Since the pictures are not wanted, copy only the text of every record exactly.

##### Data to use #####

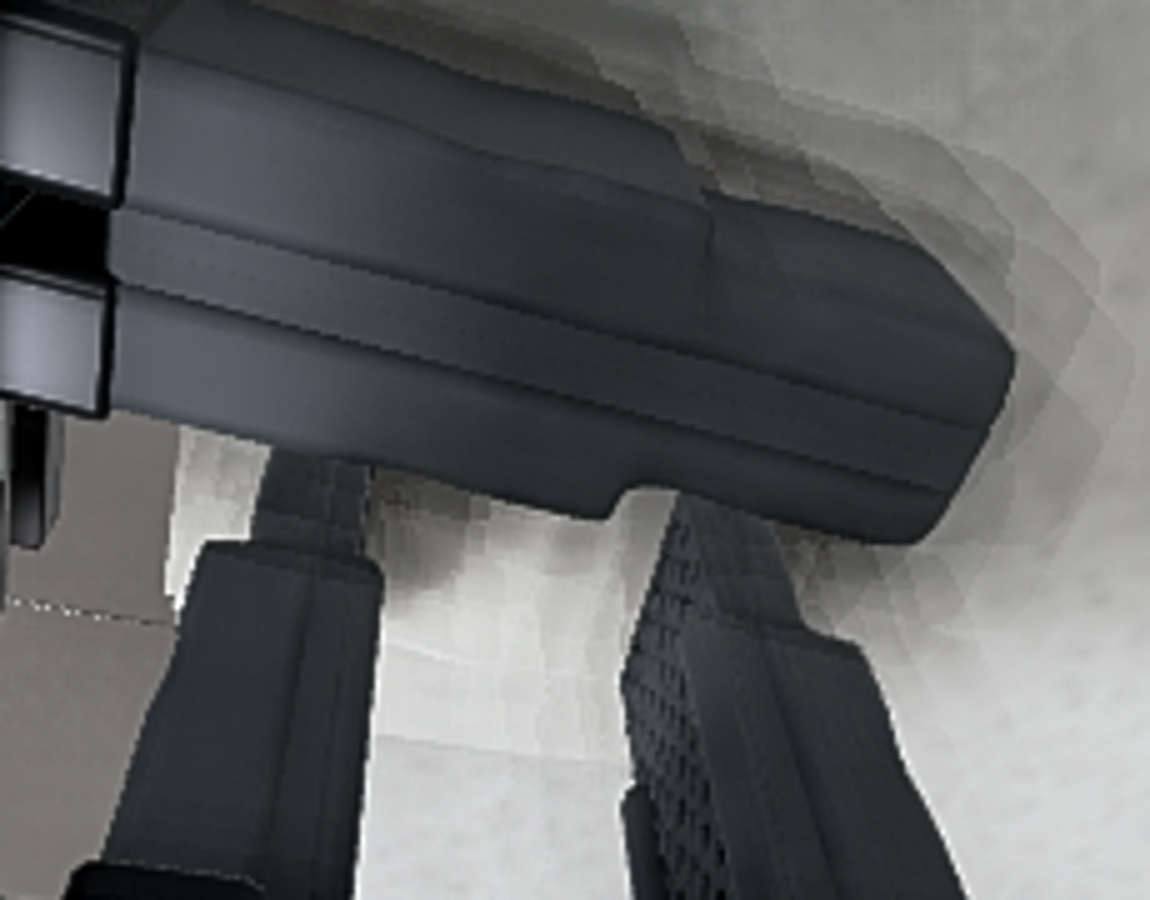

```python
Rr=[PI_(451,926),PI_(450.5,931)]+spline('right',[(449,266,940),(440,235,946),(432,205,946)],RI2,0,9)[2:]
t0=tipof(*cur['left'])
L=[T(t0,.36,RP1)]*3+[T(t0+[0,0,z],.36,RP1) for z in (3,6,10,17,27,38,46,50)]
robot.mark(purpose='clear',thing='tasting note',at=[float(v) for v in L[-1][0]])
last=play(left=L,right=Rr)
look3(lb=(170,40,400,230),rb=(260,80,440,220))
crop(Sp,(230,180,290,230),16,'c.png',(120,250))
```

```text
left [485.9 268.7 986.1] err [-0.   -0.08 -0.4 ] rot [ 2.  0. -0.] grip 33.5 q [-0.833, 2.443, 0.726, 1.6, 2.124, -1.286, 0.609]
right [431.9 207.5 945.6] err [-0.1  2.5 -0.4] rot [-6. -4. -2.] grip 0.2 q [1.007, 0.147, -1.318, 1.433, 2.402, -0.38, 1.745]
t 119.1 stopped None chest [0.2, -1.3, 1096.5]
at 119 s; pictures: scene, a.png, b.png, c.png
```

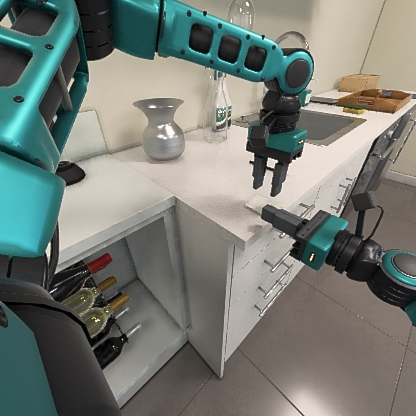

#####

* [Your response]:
```python
Rr=[PI_(451,926),PI_(450.5,931)]+spline('right',[(449,266,940),(440,235,946),(432,205,946)],RI2,0,9)[2:]
t0=tipof(*cur['left'])
L=[T(t0,.36,RP1)]*3+[T(t0+[0,0,z],.36,RP1) for z in (3,6,10,17,27,38,46,50)]
robot.mark(purpose='clear',thing='tasting note',at=[float(v) for v in L[-1][0]])
last=play(left=L,right=Rr)
look3(lb=(170,40,400,230),rb=(260,80,440,220))
crop(Sp,(230,180,290,230),16,'c.png',(120,250))
```

```text
left [485.9 268.7 986.1] err [-0.   -0.08 -0.4 ] rot [ 2.  0. -0.] grip 33.5 q [-0.833, 2.443, 0.726, 1.6, 2.124, -1.286, 0.609]
right [431.9 207.5 945.6] err [-0.1  2.5 -0.4] rot [-6. -4. -2.] grip 0.2 q [1.007, 0.147, -1.318, 1.433, 2.402, -0.38, 1.745]
t 119.1 stopped None chest [0.2, -1.3, 1096.5]
at 119 s; pictures: scene, a.png, b.png, c.png
```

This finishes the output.